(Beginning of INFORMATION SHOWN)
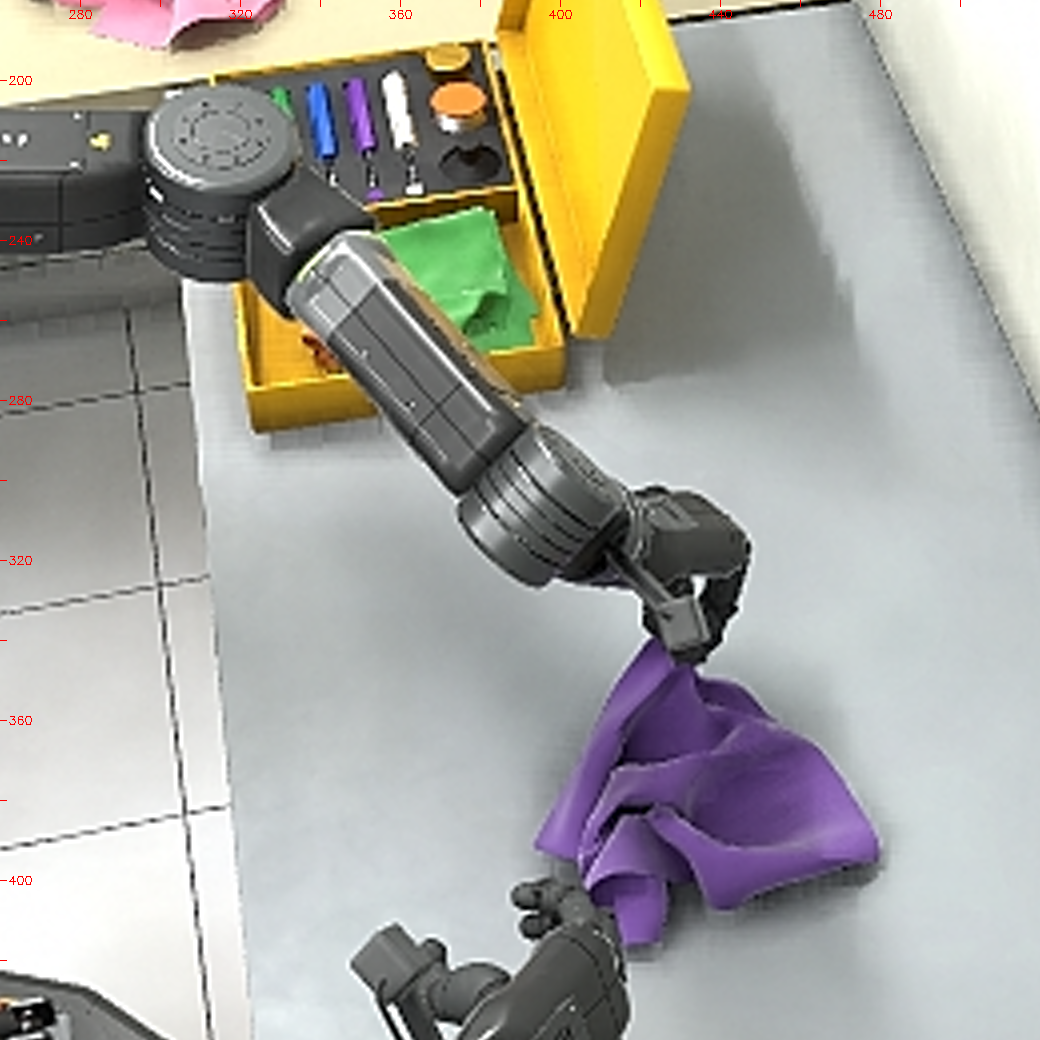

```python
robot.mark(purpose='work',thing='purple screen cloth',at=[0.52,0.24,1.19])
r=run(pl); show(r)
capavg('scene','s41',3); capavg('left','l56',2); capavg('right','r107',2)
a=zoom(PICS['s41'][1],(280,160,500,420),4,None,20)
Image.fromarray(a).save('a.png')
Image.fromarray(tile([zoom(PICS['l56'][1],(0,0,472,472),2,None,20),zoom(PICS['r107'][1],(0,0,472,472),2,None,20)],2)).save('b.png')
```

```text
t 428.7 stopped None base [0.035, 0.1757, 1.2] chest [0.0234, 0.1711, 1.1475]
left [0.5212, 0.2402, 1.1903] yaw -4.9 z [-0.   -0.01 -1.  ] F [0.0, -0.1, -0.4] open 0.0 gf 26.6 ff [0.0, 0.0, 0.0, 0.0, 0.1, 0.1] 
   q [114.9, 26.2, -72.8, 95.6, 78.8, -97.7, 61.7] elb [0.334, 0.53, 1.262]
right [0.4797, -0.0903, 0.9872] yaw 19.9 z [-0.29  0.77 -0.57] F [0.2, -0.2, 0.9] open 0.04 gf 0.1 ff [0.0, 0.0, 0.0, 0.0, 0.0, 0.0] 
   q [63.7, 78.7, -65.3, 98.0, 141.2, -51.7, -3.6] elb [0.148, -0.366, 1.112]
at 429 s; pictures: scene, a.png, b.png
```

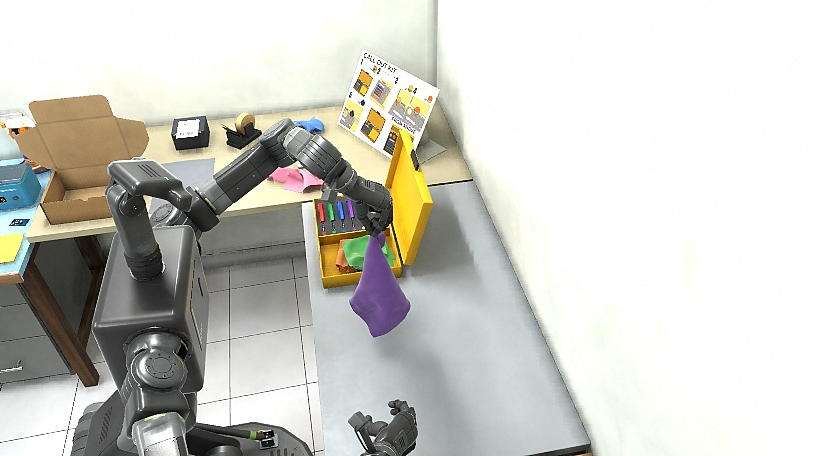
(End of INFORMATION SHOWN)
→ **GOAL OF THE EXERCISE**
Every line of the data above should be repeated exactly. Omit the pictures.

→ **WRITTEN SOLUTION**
```python
robot.mark(purpose='work',thing='purple screen cloth',at=[0.52,0.24,1.19])
r=run(pl); show(r)
capavg('scene','s41',3); capavg('left','l56',2); capavg('right','r107',2)
a=zoom(PICS['s41'][1],(280,160,500,420),4,None,20)
Image.fromarray(a).save('a.png')
Image.fromarray(tile([zoom(PICS['l56'][1],(0,0,472,472),2,None,20),zoom(PICS['r107'][1],(0,0,472,472),2,None,20)],2)).save('b.png')
```

```text
t 428.7 stopped None base [0.035, 0.1757, 1.2] chest [0.0234, 0.1711, 1.1475]
left [0.5212, 0.2402, 1.1903] yaw -4.9 z [-0.   -0.01 -1.  ] F [0.0, -0.1, -0.4] open 0.0 gf 26.6 ff [0.0, 0.0, 0.0, 0.0, 0.1, 0.1] 
   q [114.9, 26.2, -72.8, 95.6, 78.8, -97.7, 61.7] elb [0.334, 0.53, 1.262]
right [0.4797, -0.0903, 0.9872] yaw 19.9 z [-0.29  0.77 -0.57] F [0.2, -0.2, 0.9] open 0.04 gf 0.1 ff [0.0, 0.0, 0.0, 0.0, 0.0, 0.0] 
   q [63.7, 78.7, -65.3, 98.0, 141.2, -51.7, -3.6] elb [0.148, -0.366, 1.112]
at 429 s; pictures: scene, a.png, b.png
```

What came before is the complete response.